Makanan ringan ini diproduksi oleh PT Tiga Pilar Sejahtera Food Tbk. (AISA) atau TPS Food dan menjadi merek andalan salah satu emiten konsumer di Bursa Efek Indonesia (BEI) ini. Merek ini diakuisisi oleh TPS Food pada 2011 dari PT Unilever Indonesia Tbk. (UNVR) senilai Rp 250 miliar.

Tak hanya merek, perusahaan ini juga mengambilalih seluruh kepemilikan pabrik dan mesin pembuatan Taro yang berada di Gunung Putri, Bogor (Jawa Barat), Kalimantan, dan Medan (Sumatera Utara).

"Taro diharapkan dapat memajukan perseroan di masa depan dengan menjadi loncatan bagi perseroan untuk masuk ke segmen higher margin market dan juga menjadi merek utama perseroan mengingat eksistensi mereknya yang sudah terkenal sejak tahun 1984," tulis laporan tahunan perusahaan untuk tahun buku 2012.

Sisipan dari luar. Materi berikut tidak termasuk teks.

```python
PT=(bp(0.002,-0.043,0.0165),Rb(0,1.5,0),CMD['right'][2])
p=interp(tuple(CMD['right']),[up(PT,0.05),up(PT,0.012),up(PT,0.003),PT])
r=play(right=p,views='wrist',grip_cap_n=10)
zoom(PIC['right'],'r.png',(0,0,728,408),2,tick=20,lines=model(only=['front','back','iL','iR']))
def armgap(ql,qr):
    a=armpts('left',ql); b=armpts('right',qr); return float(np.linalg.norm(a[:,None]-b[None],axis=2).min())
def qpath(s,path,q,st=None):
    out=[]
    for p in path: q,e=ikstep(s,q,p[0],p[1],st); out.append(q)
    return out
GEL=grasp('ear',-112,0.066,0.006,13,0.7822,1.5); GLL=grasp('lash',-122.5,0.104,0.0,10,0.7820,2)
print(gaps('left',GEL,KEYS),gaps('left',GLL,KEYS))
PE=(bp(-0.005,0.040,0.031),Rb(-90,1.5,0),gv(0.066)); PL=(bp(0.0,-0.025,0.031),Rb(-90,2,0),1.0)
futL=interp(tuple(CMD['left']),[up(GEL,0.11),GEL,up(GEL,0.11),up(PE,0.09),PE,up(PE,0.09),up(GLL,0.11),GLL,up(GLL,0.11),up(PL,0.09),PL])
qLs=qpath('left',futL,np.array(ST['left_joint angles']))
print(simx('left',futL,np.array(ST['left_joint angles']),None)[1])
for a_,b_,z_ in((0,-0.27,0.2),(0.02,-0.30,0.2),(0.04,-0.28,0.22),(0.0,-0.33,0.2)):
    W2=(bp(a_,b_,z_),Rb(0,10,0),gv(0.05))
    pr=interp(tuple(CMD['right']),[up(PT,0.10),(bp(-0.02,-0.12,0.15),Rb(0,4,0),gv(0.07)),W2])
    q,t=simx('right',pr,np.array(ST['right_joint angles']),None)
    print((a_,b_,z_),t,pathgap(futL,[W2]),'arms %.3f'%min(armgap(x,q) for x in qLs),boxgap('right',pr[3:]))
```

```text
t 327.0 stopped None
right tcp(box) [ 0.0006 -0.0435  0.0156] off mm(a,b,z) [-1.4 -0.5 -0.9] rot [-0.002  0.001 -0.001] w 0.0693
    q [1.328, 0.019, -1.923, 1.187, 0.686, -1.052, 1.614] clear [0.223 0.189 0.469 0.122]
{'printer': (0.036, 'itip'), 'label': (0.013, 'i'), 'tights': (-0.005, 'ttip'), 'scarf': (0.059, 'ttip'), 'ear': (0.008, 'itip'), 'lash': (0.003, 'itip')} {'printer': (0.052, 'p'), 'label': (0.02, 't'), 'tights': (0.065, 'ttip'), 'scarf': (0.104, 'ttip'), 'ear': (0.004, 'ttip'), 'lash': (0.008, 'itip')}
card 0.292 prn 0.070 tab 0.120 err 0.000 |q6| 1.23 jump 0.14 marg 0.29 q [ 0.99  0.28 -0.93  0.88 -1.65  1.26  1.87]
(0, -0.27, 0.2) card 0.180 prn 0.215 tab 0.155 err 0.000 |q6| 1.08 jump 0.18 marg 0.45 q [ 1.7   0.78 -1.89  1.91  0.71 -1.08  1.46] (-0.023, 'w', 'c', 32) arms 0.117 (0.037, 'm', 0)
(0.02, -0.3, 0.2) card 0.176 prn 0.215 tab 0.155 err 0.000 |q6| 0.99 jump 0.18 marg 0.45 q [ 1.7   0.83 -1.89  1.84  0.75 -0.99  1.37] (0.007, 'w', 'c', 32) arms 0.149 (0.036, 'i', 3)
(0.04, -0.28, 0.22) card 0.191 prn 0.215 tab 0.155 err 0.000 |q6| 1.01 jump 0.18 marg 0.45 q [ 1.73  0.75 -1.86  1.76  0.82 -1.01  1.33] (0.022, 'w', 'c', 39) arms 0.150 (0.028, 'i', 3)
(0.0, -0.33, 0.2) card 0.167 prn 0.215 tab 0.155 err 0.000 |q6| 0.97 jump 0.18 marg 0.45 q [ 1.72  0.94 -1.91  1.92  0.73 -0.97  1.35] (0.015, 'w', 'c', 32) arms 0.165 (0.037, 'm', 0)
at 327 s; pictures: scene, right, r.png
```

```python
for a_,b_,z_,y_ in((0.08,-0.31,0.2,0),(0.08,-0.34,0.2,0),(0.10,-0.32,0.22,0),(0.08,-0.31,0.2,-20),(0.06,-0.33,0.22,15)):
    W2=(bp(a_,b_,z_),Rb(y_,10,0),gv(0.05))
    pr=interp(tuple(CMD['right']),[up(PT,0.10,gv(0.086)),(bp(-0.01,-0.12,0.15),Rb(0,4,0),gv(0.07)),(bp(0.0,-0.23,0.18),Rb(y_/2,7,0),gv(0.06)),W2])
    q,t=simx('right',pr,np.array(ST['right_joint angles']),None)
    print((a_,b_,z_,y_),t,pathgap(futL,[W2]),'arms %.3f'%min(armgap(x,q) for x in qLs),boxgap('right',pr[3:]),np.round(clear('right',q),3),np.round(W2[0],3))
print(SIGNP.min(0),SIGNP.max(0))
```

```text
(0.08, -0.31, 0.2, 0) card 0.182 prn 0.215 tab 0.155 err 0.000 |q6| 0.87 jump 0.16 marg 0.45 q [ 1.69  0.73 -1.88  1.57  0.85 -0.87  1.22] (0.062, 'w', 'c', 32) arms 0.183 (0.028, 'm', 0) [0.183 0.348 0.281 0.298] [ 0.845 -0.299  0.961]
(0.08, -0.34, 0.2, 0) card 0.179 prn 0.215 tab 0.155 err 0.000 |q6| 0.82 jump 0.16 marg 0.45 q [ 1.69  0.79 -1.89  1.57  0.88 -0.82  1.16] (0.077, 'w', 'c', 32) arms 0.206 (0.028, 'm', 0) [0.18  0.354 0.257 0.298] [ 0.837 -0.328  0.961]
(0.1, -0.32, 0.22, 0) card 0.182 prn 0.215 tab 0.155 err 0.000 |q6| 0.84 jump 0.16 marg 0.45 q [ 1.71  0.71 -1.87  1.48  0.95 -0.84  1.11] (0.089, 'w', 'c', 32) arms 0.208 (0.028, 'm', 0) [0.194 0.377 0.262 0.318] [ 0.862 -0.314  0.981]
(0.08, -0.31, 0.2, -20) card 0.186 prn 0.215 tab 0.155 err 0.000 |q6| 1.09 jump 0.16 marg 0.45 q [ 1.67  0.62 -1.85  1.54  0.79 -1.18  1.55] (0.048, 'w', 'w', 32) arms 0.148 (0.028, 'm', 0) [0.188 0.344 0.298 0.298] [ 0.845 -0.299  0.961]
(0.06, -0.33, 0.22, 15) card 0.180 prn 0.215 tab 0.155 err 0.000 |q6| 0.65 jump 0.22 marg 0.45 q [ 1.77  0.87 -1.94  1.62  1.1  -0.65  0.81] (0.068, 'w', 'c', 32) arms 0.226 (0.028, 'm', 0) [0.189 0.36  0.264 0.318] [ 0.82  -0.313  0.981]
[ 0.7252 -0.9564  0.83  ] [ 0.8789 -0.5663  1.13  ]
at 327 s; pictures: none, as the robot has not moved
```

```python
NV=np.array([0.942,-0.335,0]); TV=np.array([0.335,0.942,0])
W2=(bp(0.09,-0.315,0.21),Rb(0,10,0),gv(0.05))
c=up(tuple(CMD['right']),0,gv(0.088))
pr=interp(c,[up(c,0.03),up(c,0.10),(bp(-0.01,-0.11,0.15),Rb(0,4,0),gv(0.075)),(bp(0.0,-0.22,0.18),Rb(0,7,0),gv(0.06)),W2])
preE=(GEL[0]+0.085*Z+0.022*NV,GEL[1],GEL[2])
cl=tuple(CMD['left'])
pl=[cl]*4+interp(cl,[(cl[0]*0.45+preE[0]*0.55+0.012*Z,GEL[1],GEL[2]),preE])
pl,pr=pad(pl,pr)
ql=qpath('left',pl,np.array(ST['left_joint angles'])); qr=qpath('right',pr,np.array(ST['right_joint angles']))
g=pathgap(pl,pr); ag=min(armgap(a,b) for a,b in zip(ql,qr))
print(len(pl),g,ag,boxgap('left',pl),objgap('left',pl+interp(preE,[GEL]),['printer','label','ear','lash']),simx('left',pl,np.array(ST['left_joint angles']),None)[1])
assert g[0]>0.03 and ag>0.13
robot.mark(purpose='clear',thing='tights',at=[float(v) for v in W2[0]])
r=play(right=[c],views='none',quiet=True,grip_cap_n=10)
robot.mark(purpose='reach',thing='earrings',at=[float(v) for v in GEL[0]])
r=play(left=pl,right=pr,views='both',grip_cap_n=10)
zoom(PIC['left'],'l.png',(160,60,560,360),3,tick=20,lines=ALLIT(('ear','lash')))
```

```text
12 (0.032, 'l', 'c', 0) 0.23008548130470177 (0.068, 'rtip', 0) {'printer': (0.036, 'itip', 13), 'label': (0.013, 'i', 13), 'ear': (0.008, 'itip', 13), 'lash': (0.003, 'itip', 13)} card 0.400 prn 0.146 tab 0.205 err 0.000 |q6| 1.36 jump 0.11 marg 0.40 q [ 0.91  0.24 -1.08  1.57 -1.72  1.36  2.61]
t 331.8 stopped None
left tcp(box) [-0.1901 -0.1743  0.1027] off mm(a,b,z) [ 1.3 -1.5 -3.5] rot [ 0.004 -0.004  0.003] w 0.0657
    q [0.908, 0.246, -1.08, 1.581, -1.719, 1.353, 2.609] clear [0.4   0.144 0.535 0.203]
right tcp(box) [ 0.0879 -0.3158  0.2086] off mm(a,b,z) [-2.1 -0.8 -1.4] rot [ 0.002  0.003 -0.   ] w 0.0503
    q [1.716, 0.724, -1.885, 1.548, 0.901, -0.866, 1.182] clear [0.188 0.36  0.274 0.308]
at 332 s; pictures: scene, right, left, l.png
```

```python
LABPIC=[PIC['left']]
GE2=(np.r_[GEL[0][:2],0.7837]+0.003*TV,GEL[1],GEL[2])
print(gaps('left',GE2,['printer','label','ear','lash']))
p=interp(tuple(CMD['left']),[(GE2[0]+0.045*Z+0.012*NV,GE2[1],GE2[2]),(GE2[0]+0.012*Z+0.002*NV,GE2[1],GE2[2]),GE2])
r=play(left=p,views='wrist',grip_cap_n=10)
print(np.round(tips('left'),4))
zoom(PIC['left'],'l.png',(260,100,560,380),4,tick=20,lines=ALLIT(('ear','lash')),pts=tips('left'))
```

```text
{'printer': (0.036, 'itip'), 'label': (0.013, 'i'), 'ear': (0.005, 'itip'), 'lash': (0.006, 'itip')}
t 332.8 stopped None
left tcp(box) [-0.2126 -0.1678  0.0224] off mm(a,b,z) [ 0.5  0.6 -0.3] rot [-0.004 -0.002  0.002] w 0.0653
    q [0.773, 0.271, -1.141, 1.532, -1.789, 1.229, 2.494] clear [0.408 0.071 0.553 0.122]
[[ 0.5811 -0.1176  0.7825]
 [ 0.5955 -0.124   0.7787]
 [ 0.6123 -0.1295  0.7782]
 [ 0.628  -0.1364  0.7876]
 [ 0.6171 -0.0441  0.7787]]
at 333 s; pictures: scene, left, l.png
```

Harapannya besar, Taro dan petualangannya bisa berkontribusi pada pendapatan perusahaan di tahun berikutnya. Nyatanya benar saja. Taro masuk dalam kategori Wafer Stick dan Snack Ekstrusi yang naiknya gila-gilaan dalam laporan keuangan tahunan 2012 TPS Food.
Mulai dibukukannya penjualan Taro ke buku perusahaan menjadikan kontribusi dari kategori tersebut naik signifikan menjadi 10,40% dari sebelumnya hanya sebesar 3,57% sepanjang 2012.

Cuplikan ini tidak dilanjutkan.